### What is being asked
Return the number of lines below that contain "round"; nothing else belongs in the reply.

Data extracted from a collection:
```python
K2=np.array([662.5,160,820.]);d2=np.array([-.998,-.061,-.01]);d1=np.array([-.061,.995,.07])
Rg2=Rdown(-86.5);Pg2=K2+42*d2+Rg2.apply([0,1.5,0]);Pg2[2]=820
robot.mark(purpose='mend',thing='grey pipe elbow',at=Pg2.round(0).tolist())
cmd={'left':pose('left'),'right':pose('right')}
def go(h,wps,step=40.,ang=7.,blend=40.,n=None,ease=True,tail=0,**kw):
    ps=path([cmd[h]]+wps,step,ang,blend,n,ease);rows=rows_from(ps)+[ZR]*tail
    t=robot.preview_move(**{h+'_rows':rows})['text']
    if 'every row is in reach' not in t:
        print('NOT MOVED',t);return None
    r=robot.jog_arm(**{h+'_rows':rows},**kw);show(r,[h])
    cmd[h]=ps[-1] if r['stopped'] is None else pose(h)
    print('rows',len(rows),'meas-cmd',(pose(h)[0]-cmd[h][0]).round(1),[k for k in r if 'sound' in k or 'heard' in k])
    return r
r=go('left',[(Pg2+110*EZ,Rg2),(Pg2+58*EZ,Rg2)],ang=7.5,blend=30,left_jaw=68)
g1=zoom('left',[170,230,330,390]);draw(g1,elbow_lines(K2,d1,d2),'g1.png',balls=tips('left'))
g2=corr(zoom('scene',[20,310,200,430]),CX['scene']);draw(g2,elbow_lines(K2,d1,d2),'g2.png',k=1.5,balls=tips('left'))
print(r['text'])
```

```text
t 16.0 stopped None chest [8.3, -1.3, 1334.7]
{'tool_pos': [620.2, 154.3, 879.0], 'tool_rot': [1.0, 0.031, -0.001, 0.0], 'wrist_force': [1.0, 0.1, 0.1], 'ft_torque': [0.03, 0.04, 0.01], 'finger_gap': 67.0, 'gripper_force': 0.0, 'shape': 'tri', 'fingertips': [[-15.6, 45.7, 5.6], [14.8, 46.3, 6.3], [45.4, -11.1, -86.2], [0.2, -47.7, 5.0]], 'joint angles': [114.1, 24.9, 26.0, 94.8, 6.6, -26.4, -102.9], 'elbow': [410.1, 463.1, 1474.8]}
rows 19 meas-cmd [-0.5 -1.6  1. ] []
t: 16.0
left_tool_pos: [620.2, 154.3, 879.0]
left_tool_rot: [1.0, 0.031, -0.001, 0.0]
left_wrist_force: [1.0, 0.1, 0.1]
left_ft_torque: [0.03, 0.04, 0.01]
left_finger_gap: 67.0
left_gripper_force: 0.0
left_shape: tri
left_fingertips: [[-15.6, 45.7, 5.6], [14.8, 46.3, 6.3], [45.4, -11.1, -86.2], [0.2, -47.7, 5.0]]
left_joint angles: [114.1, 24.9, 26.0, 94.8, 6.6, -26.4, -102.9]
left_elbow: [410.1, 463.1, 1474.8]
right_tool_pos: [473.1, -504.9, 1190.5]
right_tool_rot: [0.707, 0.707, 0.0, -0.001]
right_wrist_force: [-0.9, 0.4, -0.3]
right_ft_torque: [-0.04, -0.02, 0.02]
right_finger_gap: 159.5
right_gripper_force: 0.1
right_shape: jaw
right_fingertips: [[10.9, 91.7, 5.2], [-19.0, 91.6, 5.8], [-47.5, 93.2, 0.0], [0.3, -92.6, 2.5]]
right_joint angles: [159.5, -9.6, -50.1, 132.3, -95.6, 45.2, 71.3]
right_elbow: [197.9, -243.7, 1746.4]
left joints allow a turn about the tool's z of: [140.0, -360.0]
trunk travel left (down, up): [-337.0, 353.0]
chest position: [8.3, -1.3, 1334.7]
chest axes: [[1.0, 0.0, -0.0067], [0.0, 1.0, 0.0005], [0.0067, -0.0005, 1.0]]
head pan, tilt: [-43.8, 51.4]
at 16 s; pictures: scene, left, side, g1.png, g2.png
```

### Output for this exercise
2